Design of a multi-channel polarization-preserving optical system for the KSTAR motional Stark effect diagnostic

An optical system capable of preserving, or minimizing the change of, the polarization properties of incident light has been designed and fabricated for the motional Stark effect diagnostic system which measures internal magnetic field structures inside the tokamak for the Korea Superconducting Tokamak Advanced Research. A dual photoelastic modulator (PEM) with a linear polarizer is included in the optical train with four lenses, a mirror and a dichroic beam splitter. Particular cares have been taken for the polarization properties of the delivered light to be perturbed as little as possible under a strong magnetic field and high vacuum. The lenses are made of STIH-6, a material with low Verdet constant, which minimizes the Faraday rotation. The residual Faraday rotation that takes place in the non-STIH-6 optical elements such as the vacuum window and the optical apertures of the PEM is calibrated out from the in-situ measurements using an in-vessel reference polarizer while energizing the magnetic field coils. In the lens design, the object plane is rotated by 44.8° from the optical axis because of the tilted setup-port.
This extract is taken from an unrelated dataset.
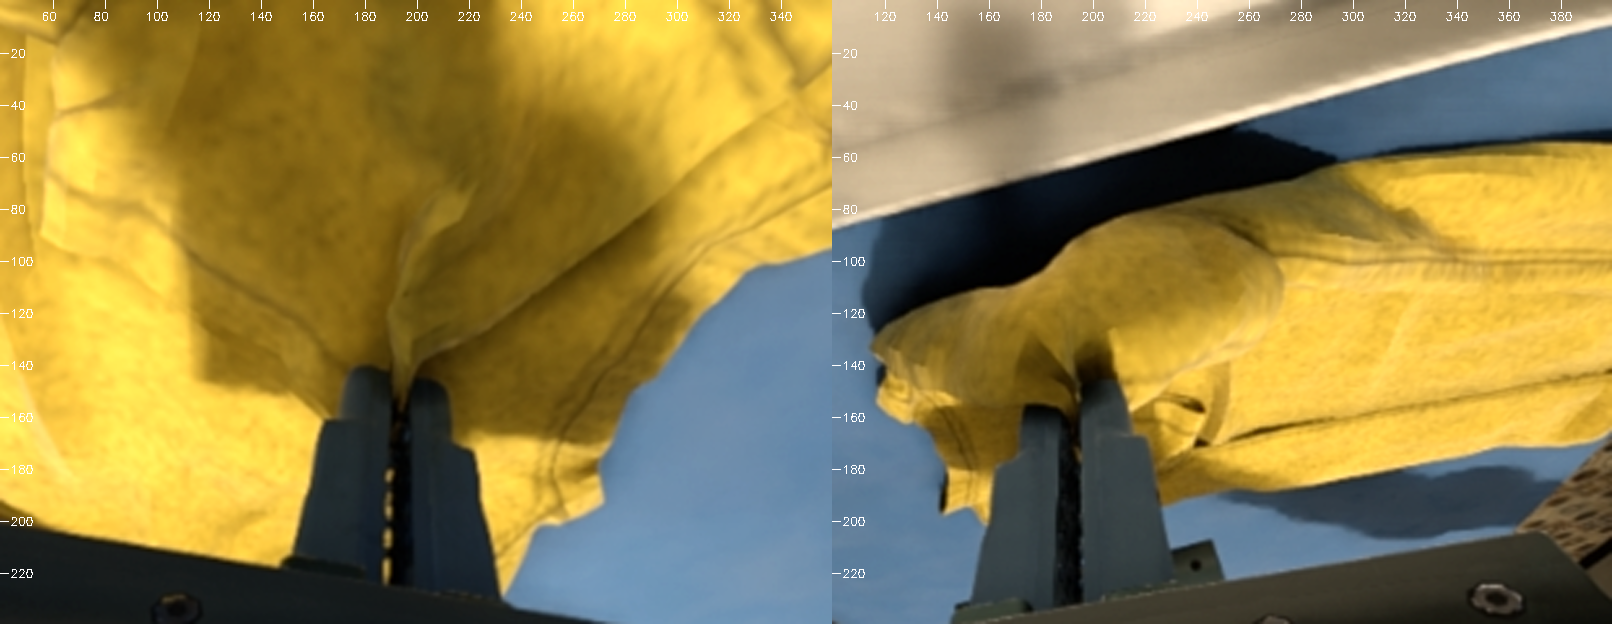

The image surface has a finite curvature to reduce the aberration from the four lenses. The fiber dissector is designed based on the focal plane that aligns the focal points from 25 lines-of-sight, each of which constitutes a bundle of 19 fibers. The fibers run about 35 m from the front optics in the tokamak vacuum vessel to the detector in the diagnostic area remote from the tokamak hall. The footprint images at the intersections of the lines-of-sight on the neutral beam trajectory confirms the imaging quality is sufficient to the diagnostic requirement with the designed magnifications.